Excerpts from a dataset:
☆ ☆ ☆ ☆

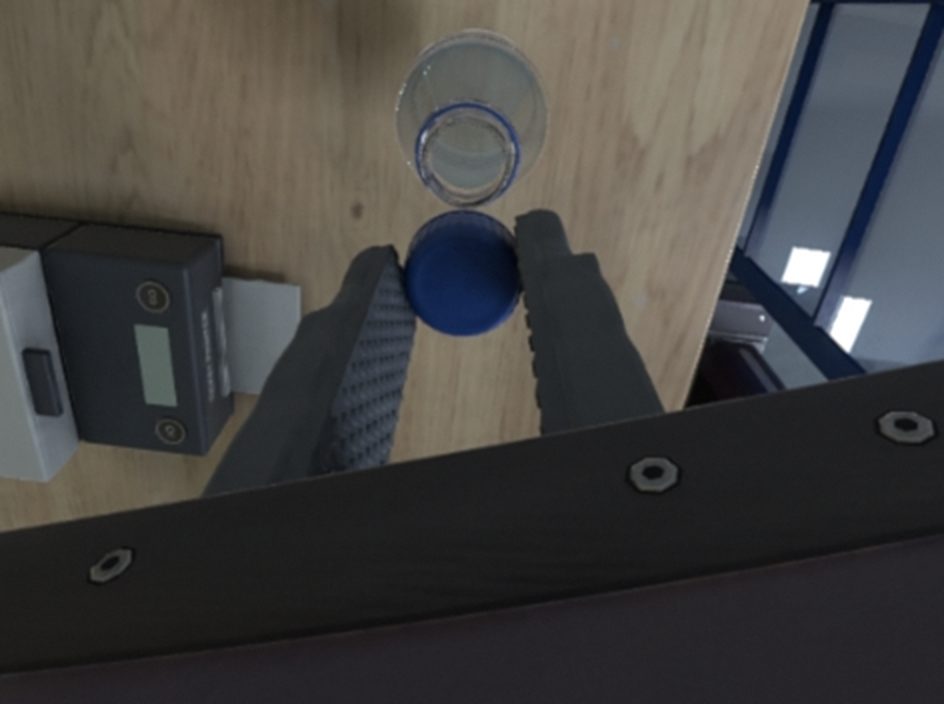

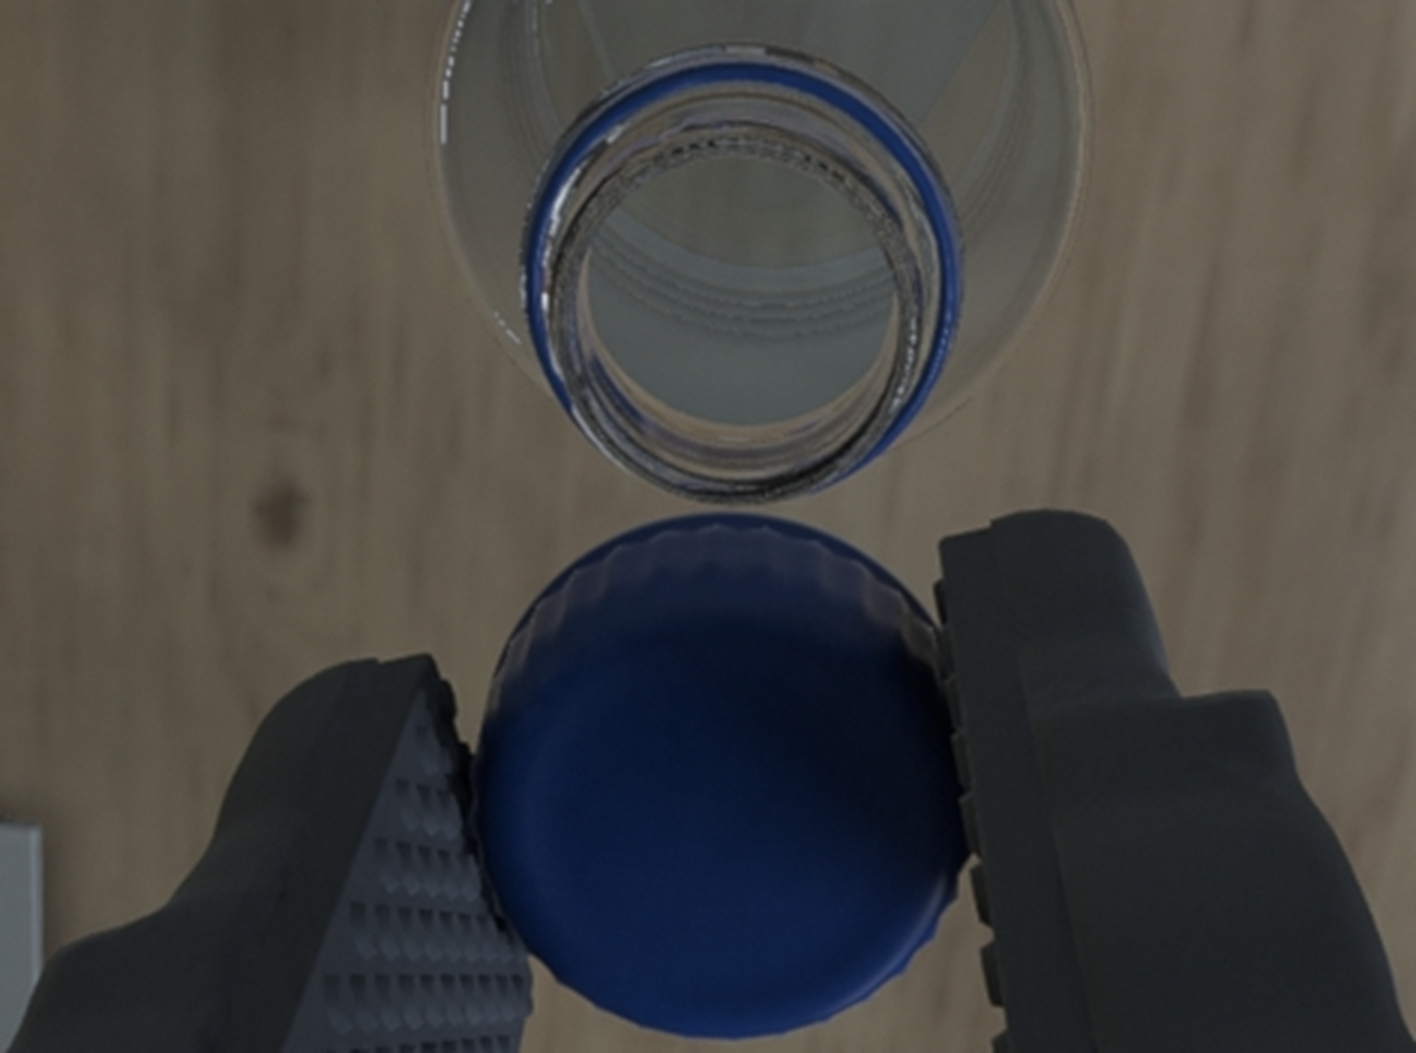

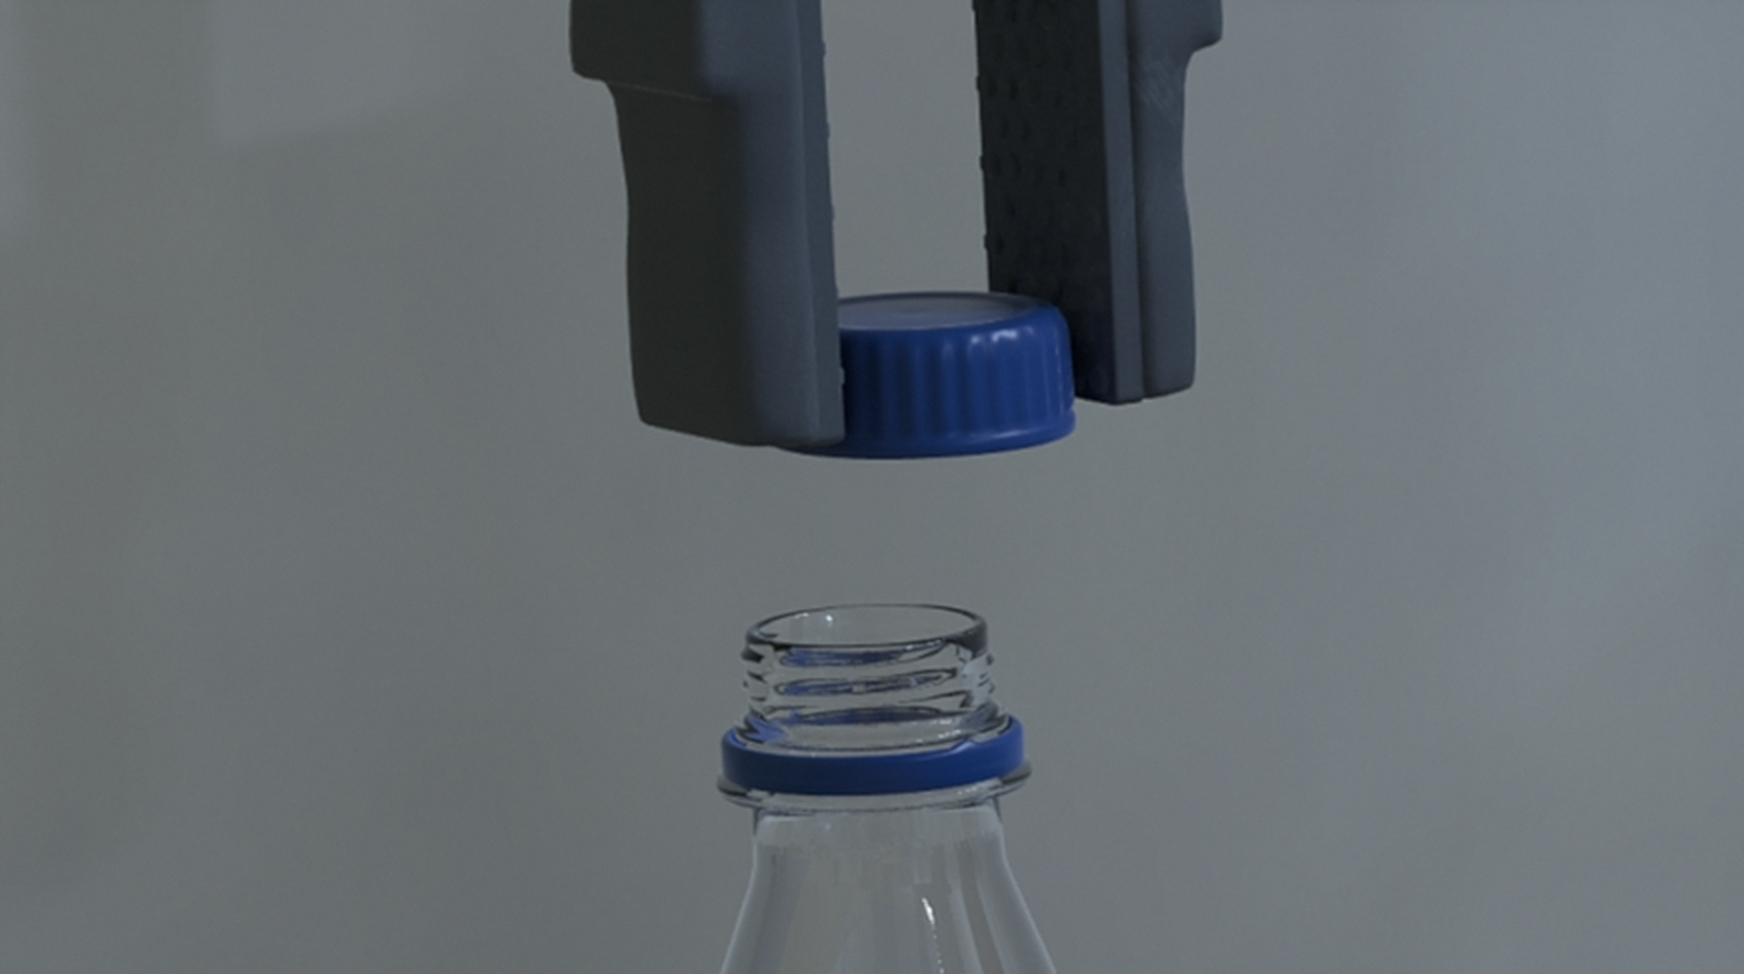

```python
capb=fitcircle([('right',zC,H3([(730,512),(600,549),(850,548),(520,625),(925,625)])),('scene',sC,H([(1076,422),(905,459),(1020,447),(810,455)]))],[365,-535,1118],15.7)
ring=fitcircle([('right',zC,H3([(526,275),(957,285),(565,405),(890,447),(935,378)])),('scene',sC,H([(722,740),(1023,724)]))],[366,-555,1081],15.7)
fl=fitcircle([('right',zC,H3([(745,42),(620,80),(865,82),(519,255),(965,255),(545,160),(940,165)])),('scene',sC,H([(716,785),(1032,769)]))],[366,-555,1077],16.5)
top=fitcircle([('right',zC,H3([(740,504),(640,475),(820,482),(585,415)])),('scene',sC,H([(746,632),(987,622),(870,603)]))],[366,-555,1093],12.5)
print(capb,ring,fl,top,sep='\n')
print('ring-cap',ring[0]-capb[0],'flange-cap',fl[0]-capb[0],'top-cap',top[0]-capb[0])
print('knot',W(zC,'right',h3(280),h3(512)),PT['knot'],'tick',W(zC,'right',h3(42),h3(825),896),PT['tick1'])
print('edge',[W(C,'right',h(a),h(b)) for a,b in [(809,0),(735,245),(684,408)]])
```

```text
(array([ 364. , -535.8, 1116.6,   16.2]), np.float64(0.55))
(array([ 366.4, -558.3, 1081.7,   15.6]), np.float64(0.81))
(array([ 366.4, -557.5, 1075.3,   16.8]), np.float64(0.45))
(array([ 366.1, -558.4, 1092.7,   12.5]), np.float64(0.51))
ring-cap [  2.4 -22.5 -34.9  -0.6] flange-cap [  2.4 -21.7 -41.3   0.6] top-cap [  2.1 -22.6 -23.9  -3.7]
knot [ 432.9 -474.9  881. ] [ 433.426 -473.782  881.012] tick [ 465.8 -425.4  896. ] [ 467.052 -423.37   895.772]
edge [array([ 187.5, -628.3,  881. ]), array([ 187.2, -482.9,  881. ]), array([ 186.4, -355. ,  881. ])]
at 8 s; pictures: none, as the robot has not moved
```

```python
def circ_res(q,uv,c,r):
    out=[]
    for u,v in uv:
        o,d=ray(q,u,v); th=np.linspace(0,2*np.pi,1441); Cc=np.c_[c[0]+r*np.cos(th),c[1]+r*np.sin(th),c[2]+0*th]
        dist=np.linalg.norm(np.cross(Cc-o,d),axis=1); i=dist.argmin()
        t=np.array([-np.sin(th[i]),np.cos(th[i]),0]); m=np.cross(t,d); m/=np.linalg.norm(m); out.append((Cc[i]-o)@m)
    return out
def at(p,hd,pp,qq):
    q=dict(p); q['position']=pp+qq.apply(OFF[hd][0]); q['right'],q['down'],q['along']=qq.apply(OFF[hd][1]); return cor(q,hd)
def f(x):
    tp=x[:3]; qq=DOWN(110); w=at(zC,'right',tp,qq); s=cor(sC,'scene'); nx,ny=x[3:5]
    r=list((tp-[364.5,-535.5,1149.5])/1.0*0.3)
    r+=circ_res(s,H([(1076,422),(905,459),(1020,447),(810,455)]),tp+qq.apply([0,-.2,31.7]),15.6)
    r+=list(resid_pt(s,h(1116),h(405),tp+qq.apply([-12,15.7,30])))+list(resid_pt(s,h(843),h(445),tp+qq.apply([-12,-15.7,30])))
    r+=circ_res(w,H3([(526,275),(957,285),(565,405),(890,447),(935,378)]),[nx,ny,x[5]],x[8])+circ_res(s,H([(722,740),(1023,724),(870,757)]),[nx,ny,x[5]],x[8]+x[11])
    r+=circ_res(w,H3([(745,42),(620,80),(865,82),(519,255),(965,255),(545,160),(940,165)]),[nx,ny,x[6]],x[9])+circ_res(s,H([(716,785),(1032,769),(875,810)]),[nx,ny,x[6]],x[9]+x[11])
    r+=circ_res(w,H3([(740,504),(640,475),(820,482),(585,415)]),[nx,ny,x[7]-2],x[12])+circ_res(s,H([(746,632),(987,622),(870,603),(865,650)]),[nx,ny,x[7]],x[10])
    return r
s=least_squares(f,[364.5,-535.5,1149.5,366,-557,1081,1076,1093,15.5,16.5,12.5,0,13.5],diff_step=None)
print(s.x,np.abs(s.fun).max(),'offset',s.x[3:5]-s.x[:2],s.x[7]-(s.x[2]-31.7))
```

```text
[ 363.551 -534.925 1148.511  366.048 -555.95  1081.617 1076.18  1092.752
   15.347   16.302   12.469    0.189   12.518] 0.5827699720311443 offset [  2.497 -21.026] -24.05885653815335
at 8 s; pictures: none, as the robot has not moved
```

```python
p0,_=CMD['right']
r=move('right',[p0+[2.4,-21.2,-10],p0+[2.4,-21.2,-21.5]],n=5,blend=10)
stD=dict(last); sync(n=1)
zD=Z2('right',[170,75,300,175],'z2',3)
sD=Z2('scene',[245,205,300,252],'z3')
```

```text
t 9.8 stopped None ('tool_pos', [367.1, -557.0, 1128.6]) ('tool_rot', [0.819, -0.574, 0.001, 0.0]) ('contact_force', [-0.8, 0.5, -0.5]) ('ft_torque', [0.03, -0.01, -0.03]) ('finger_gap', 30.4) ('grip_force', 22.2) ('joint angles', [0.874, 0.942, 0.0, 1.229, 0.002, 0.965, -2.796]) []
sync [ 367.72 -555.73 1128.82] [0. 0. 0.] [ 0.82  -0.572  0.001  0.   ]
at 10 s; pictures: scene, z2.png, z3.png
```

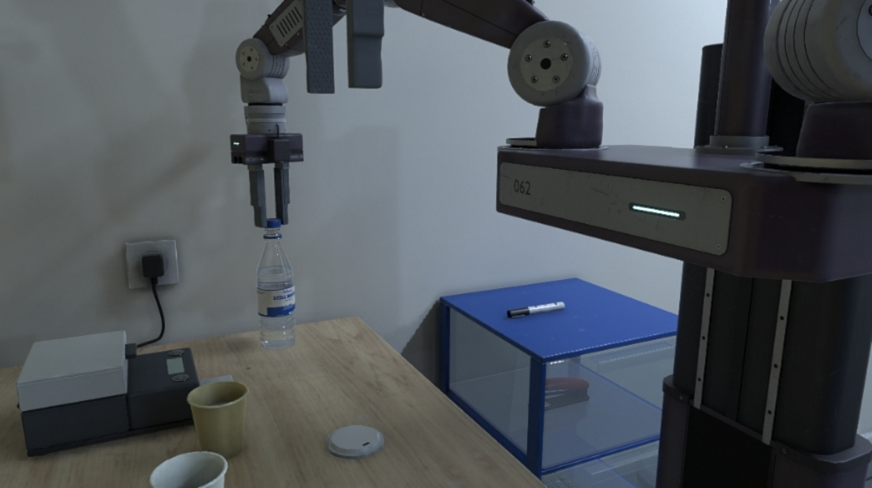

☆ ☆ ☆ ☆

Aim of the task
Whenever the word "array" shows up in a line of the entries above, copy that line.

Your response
(array([ 364. , -535.8, 1116.6,   16.2]), np.float64(0.55))
(array([ 366.4, -558.3, 1081.7,   15.6]), np.float64(0.81))
(array([ 366.4, -557.5, 1075.3,   16.8]), np.float64(0.45))
(array([ 366.1, -558.4, 1092.7,   12.5]), np.float64(0.51))
edge [array([ 187.5, -628.3,  881. ]), array([ 187.2, -482.9,  881. ]), array([ 186.4, -355. ,  881. ])]
        t=np.array([-np.sin(th[i]),np.cos(th[i]),0]); m=np.cross(t,d); m/=np.linalg.norm(m); out.append((Cc[i]-o)@m)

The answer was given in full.